Os Ouvidos da Cidade

E a mulher estuprada na cidade? Esse não é um caso de culpabilização da vítima? Aos nossos olhos contemporâneos, exigir que a vítima sob violência peça ajuda é um absurdo. Mas naquele contexto a lei traz um elemento importante para a proteção das mulheres: ela pressupõe uma cidade que escuta. A mulher deveria estar mais segura na cidade do que no campo, porque na cidade há pessoas atentas à violência sexual e que estão prontos para socorrer ou para, pelo menos, testemunhar em favor dela. A cidade funciona como uma rede de proteção às mulheres. Não deveria ser possível que um estuprador agisse no meio de pessoas que rejeitem totalmente os crimes sexuais.

Hoje no Brasil, a imensa maioria dos casos de estupro não é solucionada. Em 2016, apenas 3% dos casos chegavam a uma condenação. Muitos dos criminosos não só ficam livres das penas, como cometem o crime novamente. E isso não é por falta de cidades, ou de pessoas nas cidades, mas é pela surdez dessas pessoas. A rejeição total ao crime de estupro, que deveria ser a marca da cidade, é substituída pela indiferença e o machismo, que ajudam a acobertar casos, ignorar indícios, livrar abusadores, desmerecer testemunhas. Isso somado a uma cultura de sexualização das mulheres e de objetificação em que a rejeição às investidas dos homens só são justificadas se ela já “pertencer” a outro homem.

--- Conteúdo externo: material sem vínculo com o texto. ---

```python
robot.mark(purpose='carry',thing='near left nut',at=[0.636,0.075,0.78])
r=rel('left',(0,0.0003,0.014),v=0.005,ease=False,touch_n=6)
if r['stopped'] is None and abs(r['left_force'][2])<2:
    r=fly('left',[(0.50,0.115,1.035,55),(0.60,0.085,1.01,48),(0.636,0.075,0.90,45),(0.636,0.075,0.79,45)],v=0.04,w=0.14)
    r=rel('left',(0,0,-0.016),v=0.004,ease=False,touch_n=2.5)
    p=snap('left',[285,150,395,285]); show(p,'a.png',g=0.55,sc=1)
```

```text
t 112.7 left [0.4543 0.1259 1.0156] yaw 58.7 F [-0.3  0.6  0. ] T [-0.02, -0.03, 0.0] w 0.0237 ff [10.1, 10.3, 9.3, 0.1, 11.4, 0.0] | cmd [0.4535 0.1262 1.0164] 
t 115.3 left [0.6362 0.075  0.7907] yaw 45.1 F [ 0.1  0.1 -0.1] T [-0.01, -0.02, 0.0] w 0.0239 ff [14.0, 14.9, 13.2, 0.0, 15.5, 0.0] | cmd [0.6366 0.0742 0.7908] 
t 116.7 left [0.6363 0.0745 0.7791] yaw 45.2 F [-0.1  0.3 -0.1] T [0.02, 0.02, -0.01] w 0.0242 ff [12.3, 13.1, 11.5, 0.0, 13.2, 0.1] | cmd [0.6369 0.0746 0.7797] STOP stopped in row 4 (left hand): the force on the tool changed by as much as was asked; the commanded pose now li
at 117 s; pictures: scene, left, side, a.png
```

Isso precisa mudar também na Igreja. Como povo de Deus que recebe sua lei, precisamos ser a cidade que ouve. Nossos meninos precisam ser ensinados sobre o pecado do machismo, nossas meninas precisam ser valorizadas e apoiadas, nossas mulheres precisam ser ouvidas, nossos homens precisam de instrução e arrependimento. Num país como o Brasil, não podemos ignorar que a violência sexual está no meio dos cristãos e deve ser repudiada e combatida. Pois se ouvimos a voz de Deus na Bíblia, precisamos ouvir a voz das vítimas.

*Texto de Cacau Marques, originalmente publicado em seu Medium, onde ele traz reflexões sobre a espiritualidade cristã e a sociedade.